劉珩轉(zhuǎn)著手里的茶杯,茶葉在清亮的茶湯里晃啊晃。
“祁盧大概是想借姜權的手,實際掌握南燕,他這算盤打得精卻未必能如意。”劉珩把手里茶杯擱下,看著葉清池,“他被赫雷逼到今日還在茍延殘喘,也是個人物了。”
葉清池微微一笑,不置可否,轉(zhuǎn)而問道:“升州那邊有把握嗎?”
“不能說萬無一失,但應該問題不大。”劉珩沉吟片刻,猶豫了下道,“烏吉寨那邊怎么樣?”
葉清池輕叩著桌面,“君菀說余毒清的差不多了,只要她愿意,隨時都能離開。”
“請君菀再拖些時日吧。”劉珩站起來,負手在帳內(nèi)緩緩地踱步,“但愿班師回朝時能趕上八月十五。”

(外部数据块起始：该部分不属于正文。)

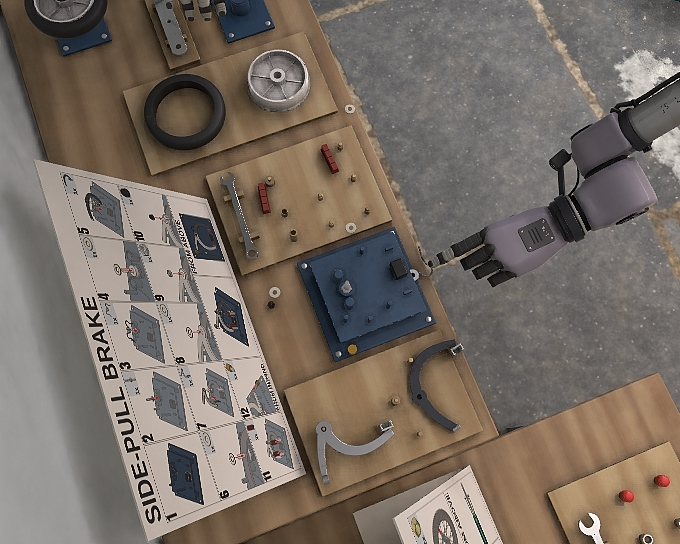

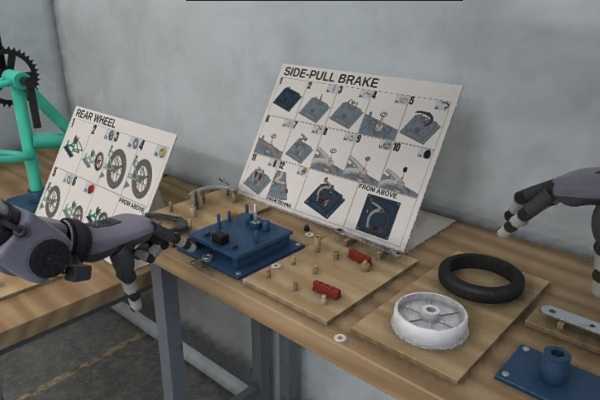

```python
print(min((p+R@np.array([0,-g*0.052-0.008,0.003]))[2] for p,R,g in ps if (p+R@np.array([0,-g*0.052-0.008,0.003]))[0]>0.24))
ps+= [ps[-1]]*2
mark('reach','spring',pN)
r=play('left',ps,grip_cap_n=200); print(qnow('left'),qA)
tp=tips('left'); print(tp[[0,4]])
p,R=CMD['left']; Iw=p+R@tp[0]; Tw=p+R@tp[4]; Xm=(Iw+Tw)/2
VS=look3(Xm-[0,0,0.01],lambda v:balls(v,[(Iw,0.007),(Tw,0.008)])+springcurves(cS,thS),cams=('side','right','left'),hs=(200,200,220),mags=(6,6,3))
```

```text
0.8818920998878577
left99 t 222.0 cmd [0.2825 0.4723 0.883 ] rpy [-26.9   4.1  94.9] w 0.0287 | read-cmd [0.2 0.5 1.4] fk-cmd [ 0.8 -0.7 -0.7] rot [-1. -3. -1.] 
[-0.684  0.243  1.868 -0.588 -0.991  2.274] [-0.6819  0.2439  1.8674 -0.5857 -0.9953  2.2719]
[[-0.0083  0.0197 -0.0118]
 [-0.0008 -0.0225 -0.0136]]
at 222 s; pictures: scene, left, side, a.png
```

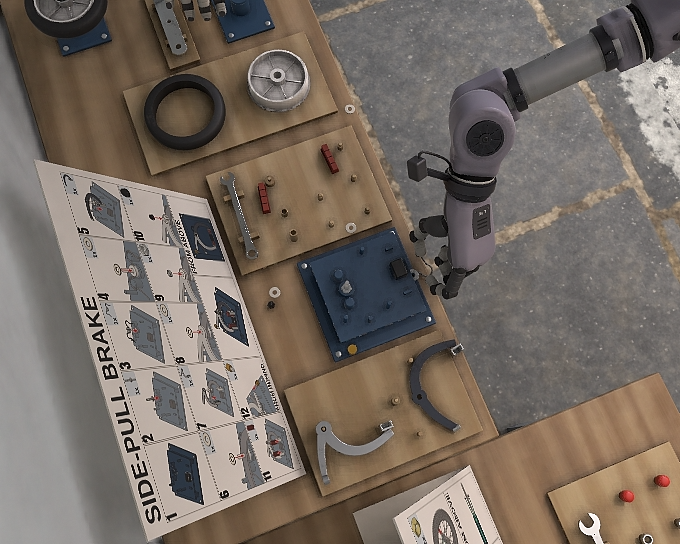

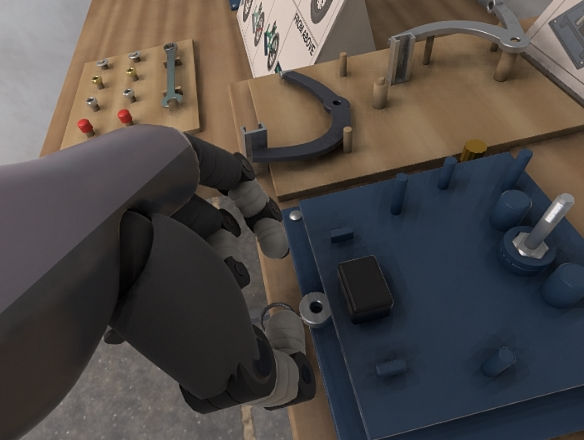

葉清池垂眸,沒再說什么。他從前聽顧長安提過,劉珩母親的忌日就在八月十五,一個本來該團圓的日子他卻失去了母親,也實在是可憐。顧長安這些年出于這樣那樣的理由,八年里倒有七個年頭的十五都是跟劉珩一塊過的,只有去年因為諸事跑偏,所以倆人也沒湊到一塊去祭拜。
劉珩少有感情外露的時候,這會兒難得在葉清池面前流露出一絲軟綿綿的感情,倒讓葉清池略感意外。
大齊軍很快整頓妥當,三萬人由劉珩、林騁率領沿十巫山西面悄然往南而去,余下十多萬將士由夏侯冶及張恕率領,開始了與南燕軍的全力拼殺。
陳燭的手段在這般強硬的碾壓下略顯頹勢,整個人也失去了先前兩軍對戰(zhàn)時,立于陣前的那股傲氣。
葉清池對此感到詫異,但陳燭此人一直都將自己包裹在黑漆漆的斗篷里,就算葉清池想一探究竟,也礙于這種無奈的客觀原因而不可得。
另一邊,劉珩與林騁率軍迅速南下,兩日后便到了升州城下。
升州城門緊閉,城樓上的守軍一見大齊的旗幟,都傻了眼,沒想到大齊軍竟然就這么長驅(qū)直入地到了升州。
敵人都打上門了,總不能龜縮不出。
升州留守的不到萬人開始組織防守,劉珩、林騁和宋明遠仨人卻根本沒給對方喘息的機會,三人各率一萬大齊軍分別進攻升州東南北三城門,三個時辰后,劉珩已經(jīng)坐在知府衙門里歇腳了。
“升州就這樣被拿下,是不是忒容易了點?”戴天磊跟著宋明遠在外巡營時,總算把自己心里憋了半天的話給問出來。
宋明遠道:“這也不奇怪。南燕主要的兵力都在姜權那邊,他們滿以為攻下這幾座城池就是自己的地盤了,大約沒料到咱們敢繞到敵后來,給他們后院放一把火。”
“還是感覺哪里不對勁。”戴天磊撓撓頭,也說不上來到底哪兒有問題。